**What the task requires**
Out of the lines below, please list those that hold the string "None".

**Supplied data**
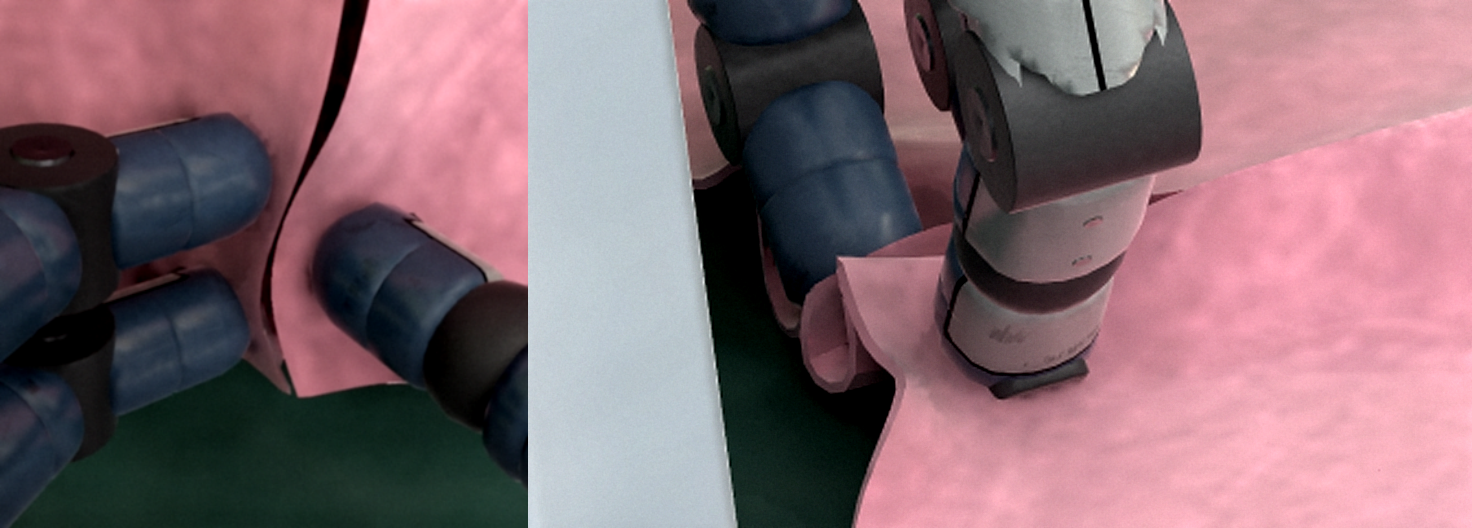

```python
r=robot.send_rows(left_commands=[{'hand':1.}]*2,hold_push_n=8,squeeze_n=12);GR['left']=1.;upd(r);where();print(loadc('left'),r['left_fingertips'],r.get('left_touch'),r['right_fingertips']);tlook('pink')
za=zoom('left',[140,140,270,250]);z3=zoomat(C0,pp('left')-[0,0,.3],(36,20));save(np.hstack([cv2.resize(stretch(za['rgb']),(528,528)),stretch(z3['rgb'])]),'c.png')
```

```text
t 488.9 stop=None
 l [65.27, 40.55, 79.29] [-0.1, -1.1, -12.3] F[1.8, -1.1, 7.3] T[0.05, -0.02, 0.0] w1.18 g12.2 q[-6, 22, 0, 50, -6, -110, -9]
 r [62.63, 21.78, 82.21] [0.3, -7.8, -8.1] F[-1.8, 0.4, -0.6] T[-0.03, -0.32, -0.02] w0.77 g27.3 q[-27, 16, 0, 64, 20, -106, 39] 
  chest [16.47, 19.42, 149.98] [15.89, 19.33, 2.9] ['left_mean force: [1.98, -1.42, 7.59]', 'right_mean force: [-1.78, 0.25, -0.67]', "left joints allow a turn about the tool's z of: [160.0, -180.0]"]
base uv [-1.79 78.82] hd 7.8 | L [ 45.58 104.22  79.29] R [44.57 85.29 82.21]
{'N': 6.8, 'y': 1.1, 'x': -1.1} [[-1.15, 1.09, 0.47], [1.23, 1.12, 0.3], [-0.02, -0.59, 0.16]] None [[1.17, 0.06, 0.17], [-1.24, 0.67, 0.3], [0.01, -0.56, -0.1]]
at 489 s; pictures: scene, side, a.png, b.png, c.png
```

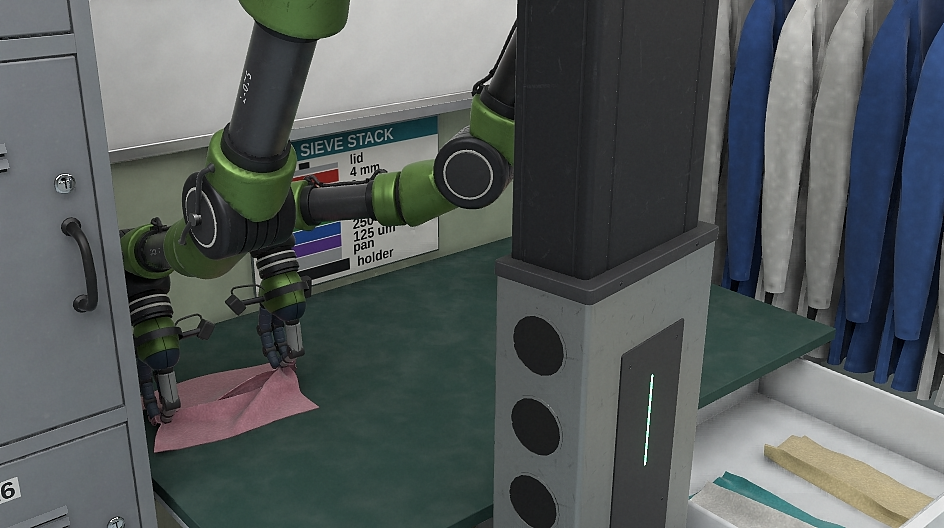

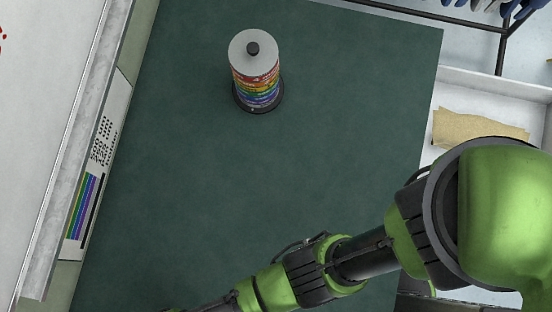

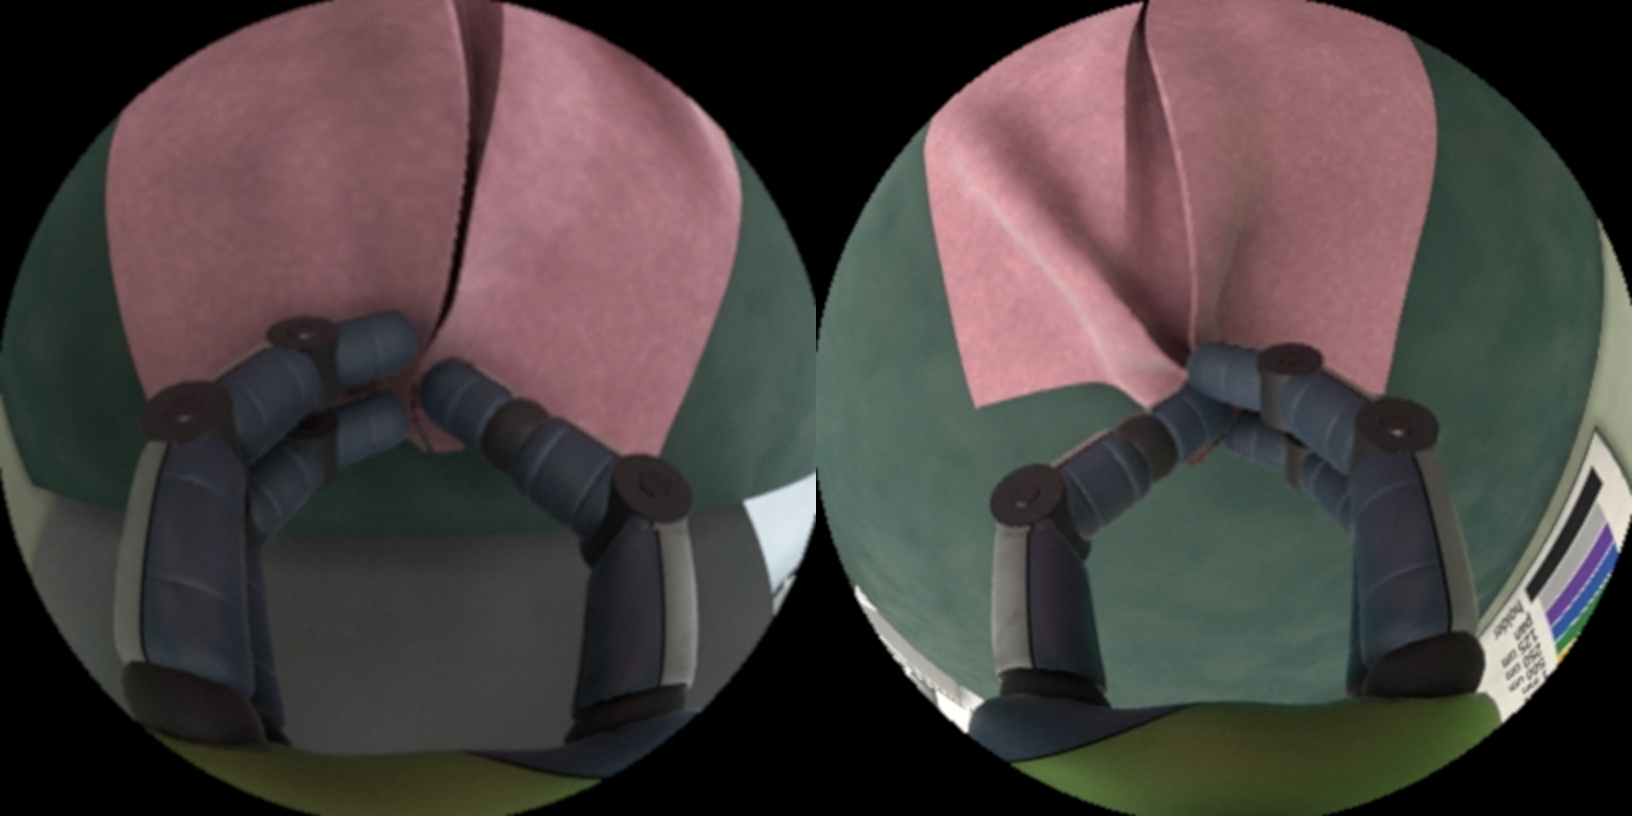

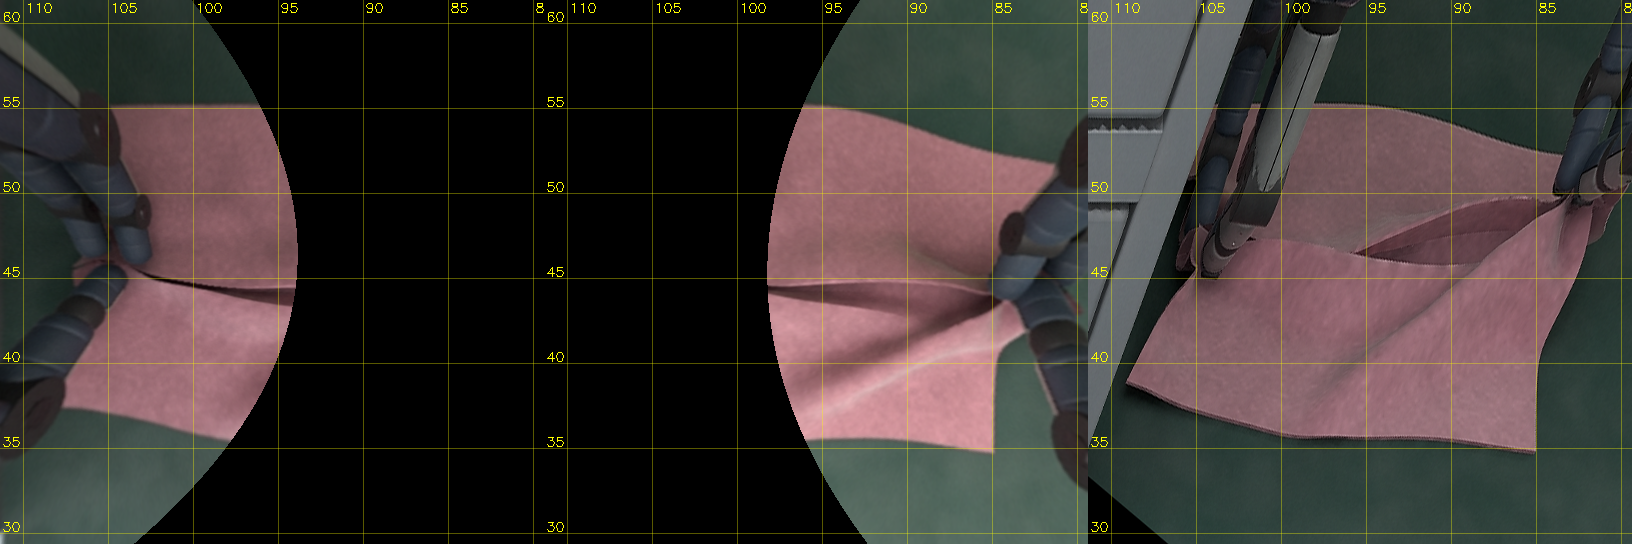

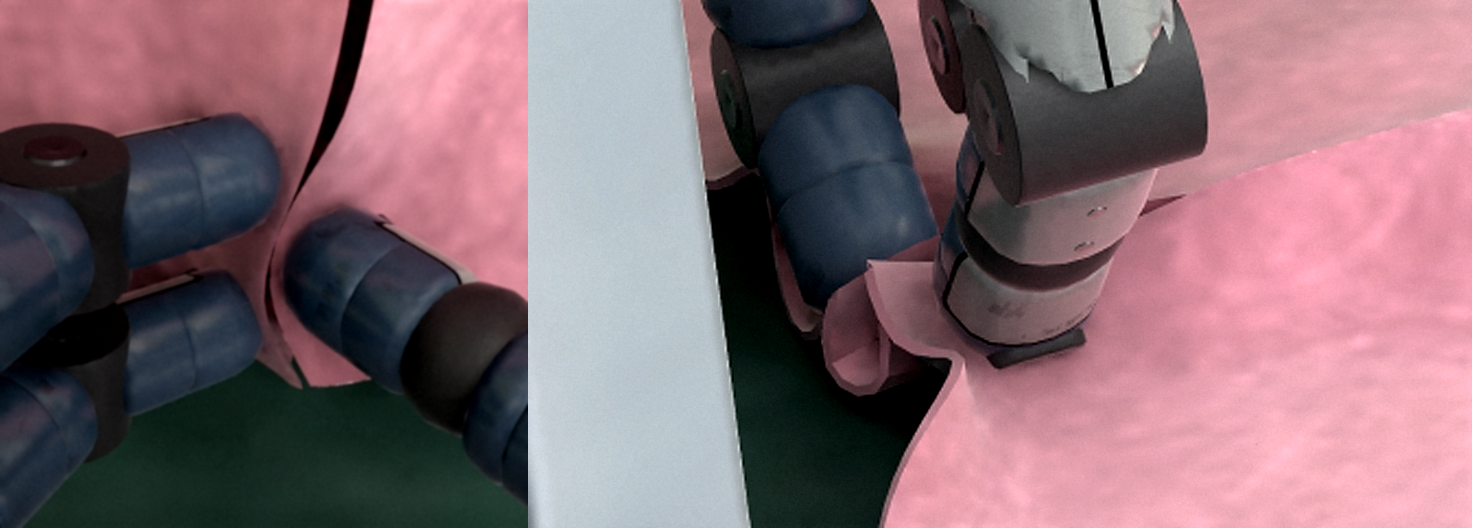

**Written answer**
t 488.9 stop=None
{'N': 6.8, 'y': 1.1, 'x': -1.1} [[-1.15, 1.09, 0.47], [1.23, 1.12, 0.3], [-0.02, -0.59, 0.16]] None [[1.17, 0.06, 0.17], [-1.24, 0.67, 0.3], [0.01, -0.56, -0.1]]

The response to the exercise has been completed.